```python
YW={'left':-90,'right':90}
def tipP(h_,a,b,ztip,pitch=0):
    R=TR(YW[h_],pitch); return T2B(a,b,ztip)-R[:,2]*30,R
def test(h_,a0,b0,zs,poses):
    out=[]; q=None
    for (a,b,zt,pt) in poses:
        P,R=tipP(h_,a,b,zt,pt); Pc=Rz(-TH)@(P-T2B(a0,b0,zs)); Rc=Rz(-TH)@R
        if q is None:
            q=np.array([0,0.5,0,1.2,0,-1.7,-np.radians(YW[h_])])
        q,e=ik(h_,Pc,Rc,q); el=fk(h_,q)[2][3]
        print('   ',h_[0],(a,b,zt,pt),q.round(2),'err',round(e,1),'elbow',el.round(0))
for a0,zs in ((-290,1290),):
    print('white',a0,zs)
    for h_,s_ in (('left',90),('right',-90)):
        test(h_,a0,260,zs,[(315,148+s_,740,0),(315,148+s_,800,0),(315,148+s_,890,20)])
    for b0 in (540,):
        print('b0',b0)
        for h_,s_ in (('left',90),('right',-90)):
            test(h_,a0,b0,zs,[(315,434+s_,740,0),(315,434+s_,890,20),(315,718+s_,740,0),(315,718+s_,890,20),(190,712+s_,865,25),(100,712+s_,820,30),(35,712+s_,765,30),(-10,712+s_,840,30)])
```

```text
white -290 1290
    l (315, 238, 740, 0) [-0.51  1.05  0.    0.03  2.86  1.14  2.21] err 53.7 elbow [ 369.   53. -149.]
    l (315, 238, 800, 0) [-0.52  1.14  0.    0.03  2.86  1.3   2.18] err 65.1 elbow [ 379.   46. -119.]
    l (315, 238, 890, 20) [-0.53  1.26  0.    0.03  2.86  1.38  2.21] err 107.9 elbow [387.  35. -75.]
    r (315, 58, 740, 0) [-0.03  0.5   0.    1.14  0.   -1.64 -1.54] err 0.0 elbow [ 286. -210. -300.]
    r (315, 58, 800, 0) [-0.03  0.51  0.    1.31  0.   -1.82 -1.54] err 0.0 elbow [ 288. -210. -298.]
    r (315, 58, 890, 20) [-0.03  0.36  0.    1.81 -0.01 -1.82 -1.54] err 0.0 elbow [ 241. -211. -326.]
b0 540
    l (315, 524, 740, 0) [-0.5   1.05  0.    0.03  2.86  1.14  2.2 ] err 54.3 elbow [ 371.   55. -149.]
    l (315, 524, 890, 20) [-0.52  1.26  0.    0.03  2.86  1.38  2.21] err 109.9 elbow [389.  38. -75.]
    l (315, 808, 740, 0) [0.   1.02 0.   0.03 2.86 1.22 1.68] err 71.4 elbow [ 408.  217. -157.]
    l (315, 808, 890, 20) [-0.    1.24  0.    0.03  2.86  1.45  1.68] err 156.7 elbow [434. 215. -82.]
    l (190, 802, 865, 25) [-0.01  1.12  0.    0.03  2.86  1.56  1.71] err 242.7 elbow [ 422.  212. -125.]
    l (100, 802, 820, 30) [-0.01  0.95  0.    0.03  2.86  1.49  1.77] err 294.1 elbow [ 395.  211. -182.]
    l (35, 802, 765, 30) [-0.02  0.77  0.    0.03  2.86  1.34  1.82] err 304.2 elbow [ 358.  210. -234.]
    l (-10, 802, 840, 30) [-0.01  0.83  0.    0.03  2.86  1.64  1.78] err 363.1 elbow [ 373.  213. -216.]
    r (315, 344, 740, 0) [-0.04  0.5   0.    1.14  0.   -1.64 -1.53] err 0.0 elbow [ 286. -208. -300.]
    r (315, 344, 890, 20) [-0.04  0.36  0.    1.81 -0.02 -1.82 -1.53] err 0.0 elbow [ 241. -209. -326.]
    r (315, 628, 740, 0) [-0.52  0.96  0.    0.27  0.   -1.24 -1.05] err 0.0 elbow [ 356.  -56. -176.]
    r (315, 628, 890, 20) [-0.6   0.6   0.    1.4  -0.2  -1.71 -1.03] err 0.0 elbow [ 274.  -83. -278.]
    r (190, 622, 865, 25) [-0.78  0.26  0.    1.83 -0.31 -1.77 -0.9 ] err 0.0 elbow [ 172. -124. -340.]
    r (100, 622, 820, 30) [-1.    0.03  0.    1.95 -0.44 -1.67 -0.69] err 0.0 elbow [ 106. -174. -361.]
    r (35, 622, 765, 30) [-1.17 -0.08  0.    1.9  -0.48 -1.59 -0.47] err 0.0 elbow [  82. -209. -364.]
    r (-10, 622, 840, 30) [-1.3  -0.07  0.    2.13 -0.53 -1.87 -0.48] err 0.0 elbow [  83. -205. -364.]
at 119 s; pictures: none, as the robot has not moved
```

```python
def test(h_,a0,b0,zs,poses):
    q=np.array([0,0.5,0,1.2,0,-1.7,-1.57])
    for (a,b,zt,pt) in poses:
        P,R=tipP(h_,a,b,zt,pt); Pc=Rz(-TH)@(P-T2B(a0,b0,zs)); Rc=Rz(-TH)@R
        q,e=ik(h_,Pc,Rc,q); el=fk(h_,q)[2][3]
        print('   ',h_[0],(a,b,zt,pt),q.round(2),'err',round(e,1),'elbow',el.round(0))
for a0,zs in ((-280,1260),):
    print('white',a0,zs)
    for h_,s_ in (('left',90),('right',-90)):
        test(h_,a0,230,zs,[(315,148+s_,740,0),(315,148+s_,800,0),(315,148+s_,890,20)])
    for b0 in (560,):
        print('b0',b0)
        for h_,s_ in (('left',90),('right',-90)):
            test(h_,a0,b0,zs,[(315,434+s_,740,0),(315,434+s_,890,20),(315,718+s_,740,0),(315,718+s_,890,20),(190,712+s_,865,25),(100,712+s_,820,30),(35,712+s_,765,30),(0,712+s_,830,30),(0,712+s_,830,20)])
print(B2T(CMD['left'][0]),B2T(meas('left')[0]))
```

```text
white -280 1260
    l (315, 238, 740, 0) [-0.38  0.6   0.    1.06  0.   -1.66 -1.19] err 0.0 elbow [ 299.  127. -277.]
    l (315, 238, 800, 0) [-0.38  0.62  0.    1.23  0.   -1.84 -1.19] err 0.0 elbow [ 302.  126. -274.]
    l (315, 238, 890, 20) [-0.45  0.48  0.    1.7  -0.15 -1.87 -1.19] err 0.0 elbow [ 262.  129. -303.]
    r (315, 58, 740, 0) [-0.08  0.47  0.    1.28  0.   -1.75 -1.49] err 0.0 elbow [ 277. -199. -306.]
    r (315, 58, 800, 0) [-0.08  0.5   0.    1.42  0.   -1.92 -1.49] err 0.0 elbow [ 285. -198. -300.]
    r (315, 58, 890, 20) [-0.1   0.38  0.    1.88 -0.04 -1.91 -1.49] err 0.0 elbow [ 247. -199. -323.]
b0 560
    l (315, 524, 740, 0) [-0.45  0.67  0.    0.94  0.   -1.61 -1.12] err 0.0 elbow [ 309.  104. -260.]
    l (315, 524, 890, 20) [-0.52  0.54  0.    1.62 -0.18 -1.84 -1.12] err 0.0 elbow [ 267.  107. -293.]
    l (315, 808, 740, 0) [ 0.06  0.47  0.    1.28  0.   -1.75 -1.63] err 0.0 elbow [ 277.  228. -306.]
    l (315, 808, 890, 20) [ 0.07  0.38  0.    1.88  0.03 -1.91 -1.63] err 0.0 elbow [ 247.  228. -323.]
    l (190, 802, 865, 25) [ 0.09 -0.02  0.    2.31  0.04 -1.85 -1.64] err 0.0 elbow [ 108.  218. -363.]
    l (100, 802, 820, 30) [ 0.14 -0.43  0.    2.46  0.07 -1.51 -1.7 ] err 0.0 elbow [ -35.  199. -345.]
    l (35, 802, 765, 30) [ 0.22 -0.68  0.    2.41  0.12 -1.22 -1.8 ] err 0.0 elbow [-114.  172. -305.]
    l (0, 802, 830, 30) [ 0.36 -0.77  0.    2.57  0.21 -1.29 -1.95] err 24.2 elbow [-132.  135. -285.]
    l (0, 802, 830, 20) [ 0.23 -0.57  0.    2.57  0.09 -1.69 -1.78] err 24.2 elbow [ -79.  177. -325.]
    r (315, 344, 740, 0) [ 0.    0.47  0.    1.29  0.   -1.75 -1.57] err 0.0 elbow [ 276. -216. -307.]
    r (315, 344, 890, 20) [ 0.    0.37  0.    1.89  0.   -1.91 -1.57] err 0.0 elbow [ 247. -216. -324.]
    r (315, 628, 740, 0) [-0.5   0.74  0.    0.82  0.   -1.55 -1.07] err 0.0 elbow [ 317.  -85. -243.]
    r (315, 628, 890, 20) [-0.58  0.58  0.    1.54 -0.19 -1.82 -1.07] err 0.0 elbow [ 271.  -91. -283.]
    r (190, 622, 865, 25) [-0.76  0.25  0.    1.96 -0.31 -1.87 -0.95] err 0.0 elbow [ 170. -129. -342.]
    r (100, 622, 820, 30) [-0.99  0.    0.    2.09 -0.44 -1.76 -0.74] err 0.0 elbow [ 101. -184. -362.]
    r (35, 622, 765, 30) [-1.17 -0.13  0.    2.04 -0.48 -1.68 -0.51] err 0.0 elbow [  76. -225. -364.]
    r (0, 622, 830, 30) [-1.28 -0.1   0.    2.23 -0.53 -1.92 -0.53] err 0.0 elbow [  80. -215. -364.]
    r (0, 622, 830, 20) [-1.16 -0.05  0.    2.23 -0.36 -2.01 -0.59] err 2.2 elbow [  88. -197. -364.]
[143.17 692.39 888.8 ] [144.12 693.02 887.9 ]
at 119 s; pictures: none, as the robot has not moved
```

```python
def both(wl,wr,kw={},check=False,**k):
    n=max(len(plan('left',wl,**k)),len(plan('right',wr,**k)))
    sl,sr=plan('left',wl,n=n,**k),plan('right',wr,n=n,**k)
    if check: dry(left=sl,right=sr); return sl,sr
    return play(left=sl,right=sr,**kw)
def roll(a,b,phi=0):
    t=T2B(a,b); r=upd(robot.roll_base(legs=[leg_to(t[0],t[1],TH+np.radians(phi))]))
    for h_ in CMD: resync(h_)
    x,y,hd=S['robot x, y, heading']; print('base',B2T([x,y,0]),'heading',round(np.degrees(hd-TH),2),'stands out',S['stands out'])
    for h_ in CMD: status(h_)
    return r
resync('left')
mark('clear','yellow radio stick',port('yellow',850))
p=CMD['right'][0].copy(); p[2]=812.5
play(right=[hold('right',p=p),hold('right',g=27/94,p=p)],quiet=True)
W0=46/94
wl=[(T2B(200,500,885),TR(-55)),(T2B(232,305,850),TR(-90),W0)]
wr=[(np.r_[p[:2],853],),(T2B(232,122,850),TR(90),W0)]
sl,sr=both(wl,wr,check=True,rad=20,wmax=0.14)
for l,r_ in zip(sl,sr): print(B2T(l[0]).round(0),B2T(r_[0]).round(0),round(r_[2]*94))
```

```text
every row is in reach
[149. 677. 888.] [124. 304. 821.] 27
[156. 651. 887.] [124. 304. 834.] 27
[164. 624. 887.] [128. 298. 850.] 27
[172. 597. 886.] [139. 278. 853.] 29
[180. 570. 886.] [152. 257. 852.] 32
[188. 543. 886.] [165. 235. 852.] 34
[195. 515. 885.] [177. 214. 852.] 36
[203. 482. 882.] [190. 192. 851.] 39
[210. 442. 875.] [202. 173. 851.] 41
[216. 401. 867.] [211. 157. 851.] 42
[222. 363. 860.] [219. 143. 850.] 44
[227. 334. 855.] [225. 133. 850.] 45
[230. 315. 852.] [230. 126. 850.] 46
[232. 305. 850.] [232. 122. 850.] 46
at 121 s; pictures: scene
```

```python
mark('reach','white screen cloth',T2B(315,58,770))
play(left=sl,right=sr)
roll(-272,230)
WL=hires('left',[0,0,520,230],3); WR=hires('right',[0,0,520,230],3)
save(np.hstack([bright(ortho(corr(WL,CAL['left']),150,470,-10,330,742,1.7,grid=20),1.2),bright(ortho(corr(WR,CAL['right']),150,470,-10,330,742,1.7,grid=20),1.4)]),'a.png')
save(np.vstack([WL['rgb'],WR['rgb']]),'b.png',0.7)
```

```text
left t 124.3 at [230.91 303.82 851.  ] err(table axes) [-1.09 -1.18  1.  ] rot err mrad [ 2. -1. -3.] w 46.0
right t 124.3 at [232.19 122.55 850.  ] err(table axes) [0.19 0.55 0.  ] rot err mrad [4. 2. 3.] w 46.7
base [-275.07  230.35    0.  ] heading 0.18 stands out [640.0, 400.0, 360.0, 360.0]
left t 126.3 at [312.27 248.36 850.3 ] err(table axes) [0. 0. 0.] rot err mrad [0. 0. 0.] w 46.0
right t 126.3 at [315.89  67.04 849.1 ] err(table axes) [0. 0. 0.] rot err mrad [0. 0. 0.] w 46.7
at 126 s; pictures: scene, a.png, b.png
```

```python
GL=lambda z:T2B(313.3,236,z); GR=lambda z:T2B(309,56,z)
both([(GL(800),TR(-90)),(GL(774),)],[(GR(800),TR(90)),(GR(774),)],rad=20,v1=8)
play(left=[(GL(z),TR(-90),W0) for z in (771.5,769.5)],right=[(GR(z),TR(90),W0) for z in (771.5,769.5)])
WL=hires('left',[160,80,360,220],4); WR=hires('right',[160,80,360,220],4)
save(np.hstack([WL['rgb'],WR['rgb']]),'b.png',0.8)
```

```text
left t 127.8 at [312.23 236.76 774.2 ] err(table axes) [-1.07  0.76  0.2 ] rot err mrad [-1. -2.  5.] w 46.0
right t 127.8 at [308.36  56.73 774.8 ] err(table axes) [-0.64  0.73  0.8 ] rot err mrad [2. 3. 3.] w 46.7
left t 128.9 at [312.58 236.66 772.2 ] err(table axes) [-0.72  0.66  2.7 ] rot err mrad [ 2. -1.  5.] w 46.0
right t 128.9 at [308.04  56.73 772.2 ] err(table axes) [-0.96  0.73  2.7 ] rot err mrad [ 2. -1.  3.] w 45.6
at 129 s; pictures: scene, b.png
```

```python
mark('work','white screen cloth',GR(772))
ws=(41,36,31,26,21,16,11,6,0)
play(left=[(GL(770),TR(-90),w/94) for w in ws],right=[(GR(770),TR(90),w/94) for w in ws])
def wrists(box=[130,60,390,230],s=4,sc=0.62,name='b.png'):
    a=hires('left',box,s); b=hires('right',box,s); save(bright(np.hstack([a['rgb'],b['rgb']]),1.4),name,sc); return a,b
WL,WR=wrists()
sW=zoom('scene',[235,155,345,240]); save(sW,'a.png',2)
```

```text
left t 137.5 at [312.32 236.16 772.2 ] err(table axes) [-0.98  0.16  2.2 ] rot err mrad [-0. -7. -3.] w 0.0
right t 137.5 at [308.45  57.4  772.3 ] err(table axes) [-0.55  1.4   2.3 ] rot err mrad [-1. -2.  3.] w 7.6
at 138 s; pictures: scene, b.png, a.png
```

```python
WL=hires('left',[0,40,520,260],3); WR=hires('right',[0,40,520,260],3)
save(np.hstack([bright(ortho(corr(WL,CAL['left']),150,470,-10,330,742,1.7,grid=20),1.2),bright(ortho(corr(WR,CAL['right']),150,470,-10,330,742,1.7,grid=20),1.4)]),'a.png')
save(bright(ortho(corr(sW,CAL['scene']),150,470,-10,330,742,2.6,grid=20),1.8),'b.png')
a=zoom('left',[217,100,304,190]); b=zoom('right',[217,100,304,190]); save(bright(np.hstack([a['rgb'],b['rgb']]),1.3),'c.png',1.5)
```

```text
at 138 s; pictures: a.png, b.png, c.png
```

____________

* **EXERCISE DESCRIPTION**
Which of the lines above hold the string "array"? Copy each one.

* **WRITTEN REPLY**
            q=np.array([0,0.5,0,1.2,0,-1.7,-np.radians(YW[h_])])
    q=np.array([0,0.5,0,1.2,0,-1.7,-1.57])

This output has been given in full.